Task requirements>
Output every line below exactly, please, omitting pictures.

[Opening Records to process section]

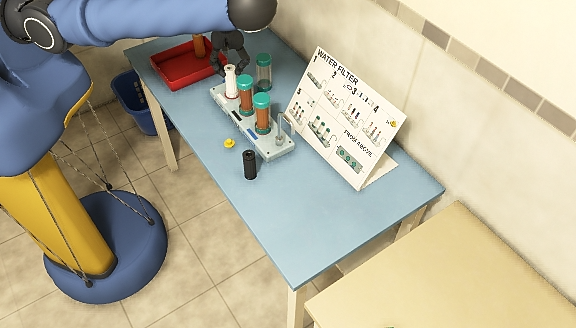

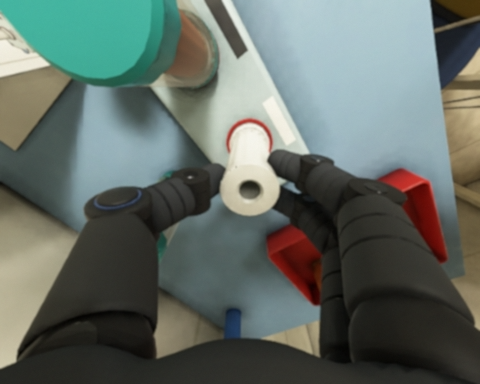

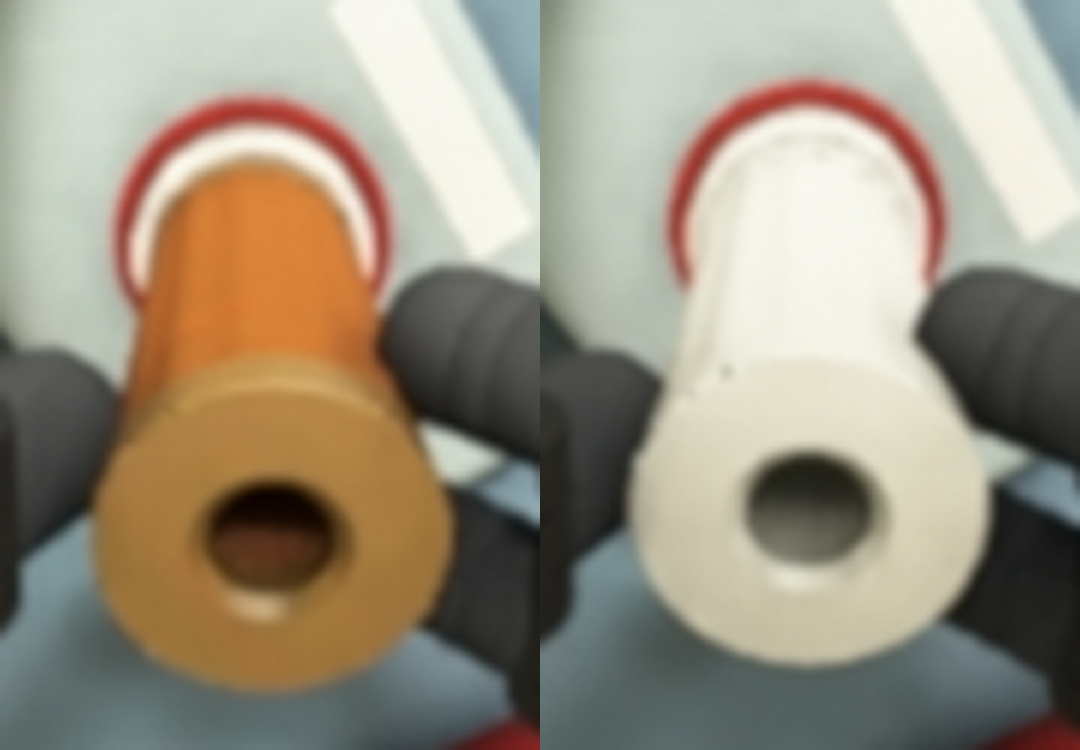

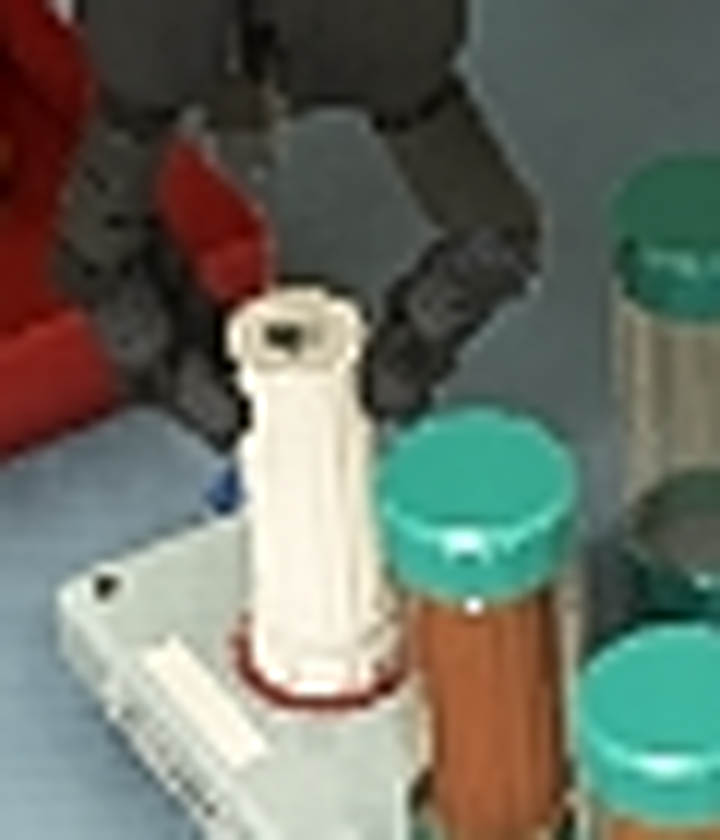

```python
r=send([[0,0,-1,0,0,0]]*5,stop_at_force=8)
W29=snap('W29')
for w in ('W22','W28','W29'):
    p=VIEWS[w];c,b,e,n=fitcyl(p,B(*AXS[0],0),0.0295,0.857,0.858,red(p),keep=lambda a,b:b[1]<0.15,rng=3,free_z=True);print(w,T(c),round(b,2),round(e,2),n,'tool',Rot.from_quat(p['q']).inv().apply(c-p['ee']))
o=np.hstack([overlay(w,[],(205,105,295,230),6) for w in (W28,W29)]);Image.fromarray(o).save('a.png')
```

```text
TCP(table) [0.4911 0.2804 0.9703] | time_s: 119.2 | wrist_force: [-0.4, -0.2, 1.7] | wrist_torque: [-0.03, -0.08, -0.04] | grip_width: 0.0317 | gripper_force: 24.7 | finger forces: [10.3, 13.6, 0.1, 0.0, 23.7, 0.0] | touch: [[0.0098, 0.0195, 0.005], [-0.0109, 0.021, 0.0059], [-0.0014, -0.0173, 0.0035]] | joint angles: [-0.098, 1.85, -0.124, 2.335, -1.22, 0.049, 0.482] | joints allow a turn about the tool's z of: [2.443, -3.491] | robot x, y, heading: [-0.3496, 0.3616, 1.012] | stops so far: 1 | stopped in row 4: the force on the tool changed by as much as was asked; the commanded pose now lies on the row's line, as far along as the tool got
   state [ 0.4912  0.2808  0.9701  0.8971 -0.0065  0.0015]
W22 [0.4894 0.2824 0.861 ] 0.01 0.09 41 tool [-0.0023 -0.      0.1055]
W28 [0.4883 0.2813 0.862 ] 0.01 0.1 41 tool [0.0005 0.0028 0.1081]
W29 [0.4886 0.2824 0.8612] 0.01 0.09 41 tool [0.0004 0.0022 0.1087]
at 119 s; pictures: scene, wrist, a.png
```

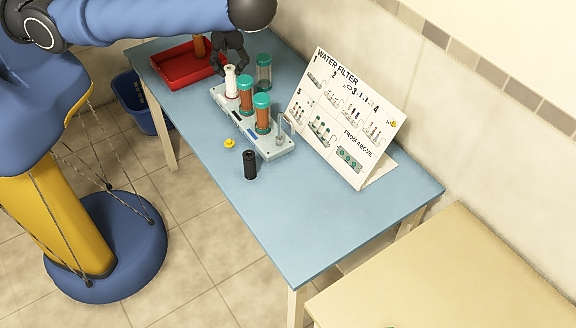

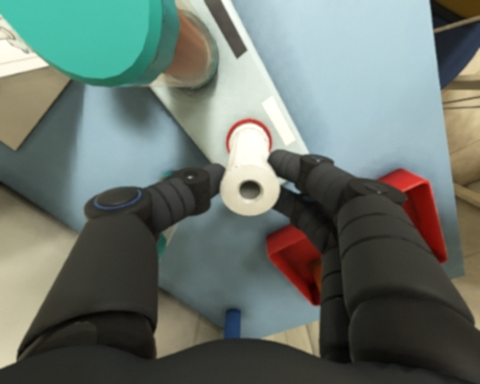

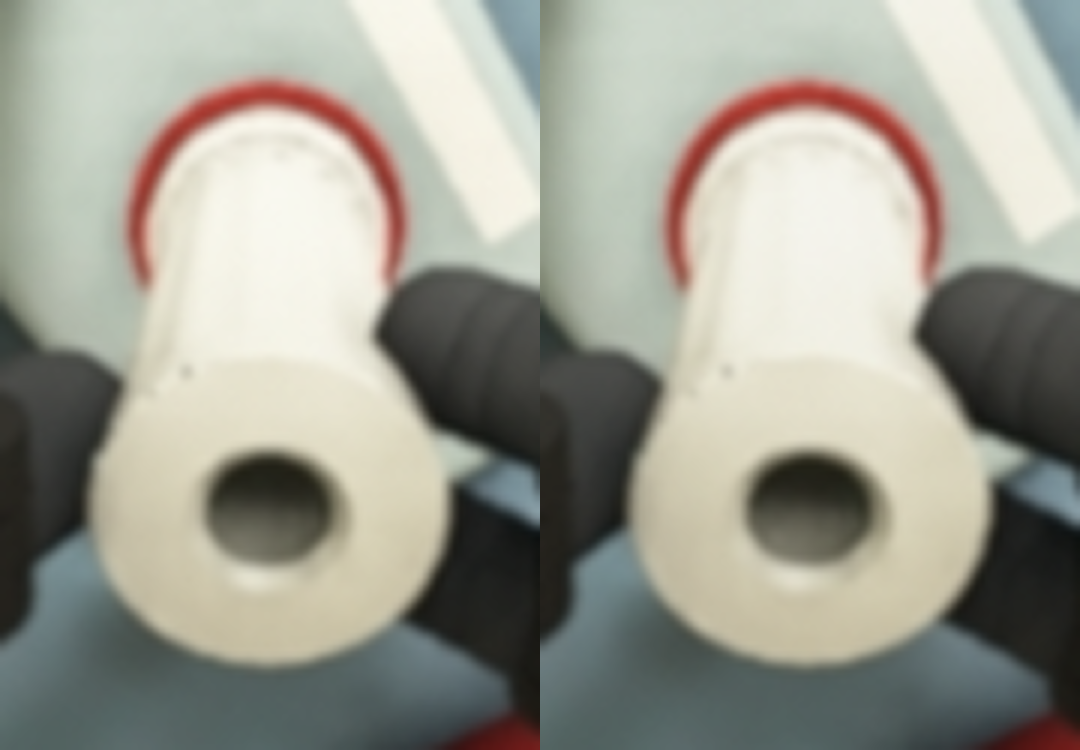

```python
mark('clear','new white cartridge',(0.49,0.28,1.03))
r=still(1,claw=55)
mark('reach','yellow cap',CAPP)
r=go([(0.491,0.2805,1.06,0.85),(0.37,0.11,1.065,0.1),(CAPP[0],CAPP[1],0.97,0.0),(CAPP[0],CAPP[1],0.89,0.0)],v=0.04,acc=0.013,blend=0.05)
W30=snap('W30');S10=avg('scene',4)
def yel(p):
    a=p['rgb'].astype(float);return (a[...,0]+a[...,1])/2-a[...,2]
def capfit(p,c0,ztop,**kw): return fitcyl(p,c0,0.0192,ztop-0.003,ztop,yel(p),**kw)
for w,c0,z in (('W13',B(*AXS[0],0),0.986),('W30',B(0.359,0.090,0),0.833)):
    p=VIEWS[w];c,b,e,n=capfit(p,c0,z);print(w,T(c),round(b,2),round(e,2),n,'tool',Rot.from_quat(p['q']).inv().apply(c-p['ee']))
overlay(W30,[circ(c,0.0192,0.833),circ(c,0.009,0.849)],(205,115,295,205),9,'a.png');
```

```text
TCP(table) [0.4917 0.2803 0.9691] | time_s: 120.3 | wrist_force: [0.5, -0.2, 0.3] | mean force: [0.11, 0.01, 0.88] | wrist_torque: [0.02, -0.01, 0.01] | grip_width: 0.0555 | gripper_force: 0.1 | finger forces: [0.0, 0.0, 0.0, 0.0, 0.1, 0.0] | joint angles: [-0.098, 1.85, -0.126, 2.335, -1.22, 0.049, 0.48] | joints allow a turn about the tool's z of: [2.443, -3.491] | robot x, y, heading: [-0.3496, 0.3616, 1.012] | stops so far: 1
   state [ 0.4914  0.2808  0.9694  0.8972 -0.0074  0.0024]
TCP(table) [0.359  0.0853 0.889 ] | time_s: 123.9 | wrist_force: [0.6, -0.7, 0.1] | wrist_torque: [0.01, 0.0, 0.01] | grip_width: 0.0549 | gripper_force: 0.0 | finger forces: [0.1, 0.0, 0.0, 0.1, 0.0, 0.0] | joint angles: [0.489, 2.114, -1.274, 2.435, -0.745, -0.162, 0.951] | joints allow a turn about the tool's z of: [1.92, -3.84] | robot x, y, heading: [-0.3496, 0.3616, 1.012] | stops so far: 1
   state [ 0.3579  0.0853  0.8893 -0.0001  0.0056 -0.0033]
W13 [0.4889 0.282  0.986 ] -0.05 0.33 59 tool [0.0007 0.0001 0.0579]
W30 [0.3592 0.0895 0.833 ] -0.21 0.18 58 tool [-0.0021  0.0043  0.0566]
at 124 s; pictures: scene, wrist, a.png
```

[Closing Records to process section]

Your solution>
```python
r=send([[0,0,-1,0,0,0]]*5,stop_at_force=8)
W29=snap('W29')
for w in ('W22','W28','W29'):
    p=VIEWS[w];c,b,e,n=fitcyl(p,B(*AXS[0],0),0.0295,0.857,0.858,red(p),keep=lambda a,b:b[1]<0.15,rng=3,free_z=True);print(w,T(c),round(b,2),round(e,2),n,'tool',Rot.from_quat(p['q']).inv().apply(c-p['ee']))
o=np.hstack([overlay(w,[],(205,105,295,230),6) for w in (W28,W29)]);Image.fromarray(o).save('a.png')
```

```text
TCP(table) [0.4911 0.2804 0.9703] | time_s: 119.2 | wrist_force: [-0.4, -0.2, 1.7] | wrist_torque: [-0.03, -0.08, -0.04] | grip_width: 0.0317 | gripper_force: 24.7 | finger forces: [10.3, 13.6, 0.1, 0.0, 23.7, 0.0] | touch: [[0.0098, 0.0195, 0.005], [-0.0109, 0.021, 0.0059], [-0.0014, -0.0173, 0.0035]] | joint angles: [-0.098, 1.85, -0.124, 2.335, -1.22, 0.049, 0.482] | joints allow a turn about the tool's z of: [2.443, -3.491] | robot x, y, heading: [-0.3496, 0.3616, 1.012] | stops so far: 1 | stopped in row 4: the force on the tool changed by as much as was asked; the commanded pose now lies on the row's line, as far along as the tool got
   state [ 0.4912  0.2808  0.9701  0.8971 -0.0065  0.0015]
W22 [0.4894 0.2824 0.861 ] 0.01 0.09 41 tool [-0.0023 -0.      0.1055]
W28 [0.4883 0.2813 0.862 ] 0.01 0.1 41 tool [0.0005 0.0028 0.1081]
W29 [0.4886 0.2824 0.8612] 0.01 0.09 41 tool [0.0004 0.0022 0.1087]
at 119 s; pictures: scene, wrist, a.png
```




```python
mark('clear','new white cartridge',(0.49,0.28,1.03))
r=still(1,claw=55)
mark('reach','yellow cap',CAPP)
r=go([(0.491,0.2805,1.06,0.85),(0.37,0.11,1.065,0.1),(CAPP[0],CAPP[1],0.97,0.0),(CAPP[0],CAPP[1],0.89,0.0)],v=0.04,acc=0.013,blend=0.05)
W30=snap('W30');S10=avg('scene',4)
def yel(p):
    a=p['rgb'].astype(float);return (a[...,0]+a[...,1])/2-a[...,2]
def capfit(p,c0,ztop,**kw): return fitcyl(p,c0,0.0192,ztop-0.003,ztop,yel(p),**kw)
for w,c0,z in (('W13',B(*AXS[0],0),0.986),('W30',B(0.359,0.090,0),0.833)):
    p=VIEWS[w];c,b,e,n=capfit(p,c0,z);print(w,T(c),round(b,2),round(e,2),n,'tool',Rot.from_quat(p['q']).inv().apply(c-p['ee']))
overlay(W30,[circ(c,0.0192,0.833),circ(c,0.009,0.849)],(205,115,295,205),9,'a.png');
```

```text
TCP(table) [0.4917 0.2803 0.9691] | time_s: 120.3 | wrist_force: [0.5, -0.2, 0.3] | mean force: [0.11, 0.01, 0.88] | wrist_torque: [0.02, -0.01, 0.01] | grip_width: 0.0555 | gripper_force: 0.1 | finger forces: [0.0, 0.0, 0.0, 0.0, 0.1, 0.0] | joint angles: [-0.098, 1.85, -0.126, 2.335, -1.22, 0.049, 0.48] | joints allow a turn about the tool's z of: [2.443, -3.491] | robot x, y, heading: [-0.3496, 0.3616, 1.012] | stops so far: 1
   state [ 0.4914  0.2808  0.9694  0.8972 -0.0074  0.0024]
TCP(table) [0.359  0.0853 0.889 ] | time_s: 123.9 | wrist_force: [0.6, -0.7, 0.1] | wrist_torque: [0.01, 0.0, 0.01] | grip_width: 0.0549 | gripper_force: 0.0 | finger forces: [0.1, 0.0, 0.0, 0.1, 0.0, 0.0] | joint angles: [0.489, 2.114, -1.274, 2.435, -0.745, -0.162, 0.951] | joints allow a turn about the tool's z of: [1.92, -3.84] | robot x, y, heading: [-0.3496, 0.3616, 1.012] | stops so far: 1
   state [ 0.3579  0.0853  0.8893 -0.0001  0.0056 -0.0033]
W13 [0.4889 0.282  0.986 ] -0.05 0.33 59 tool [0.0007 0.0001 0.0579]
W30 [0.3592 0.0895 0.833 ] -0.21 0.18 58 tool [-0.0021  0.0043  0.0566]
at 124 s; pictures: scene, wrist, a.png
```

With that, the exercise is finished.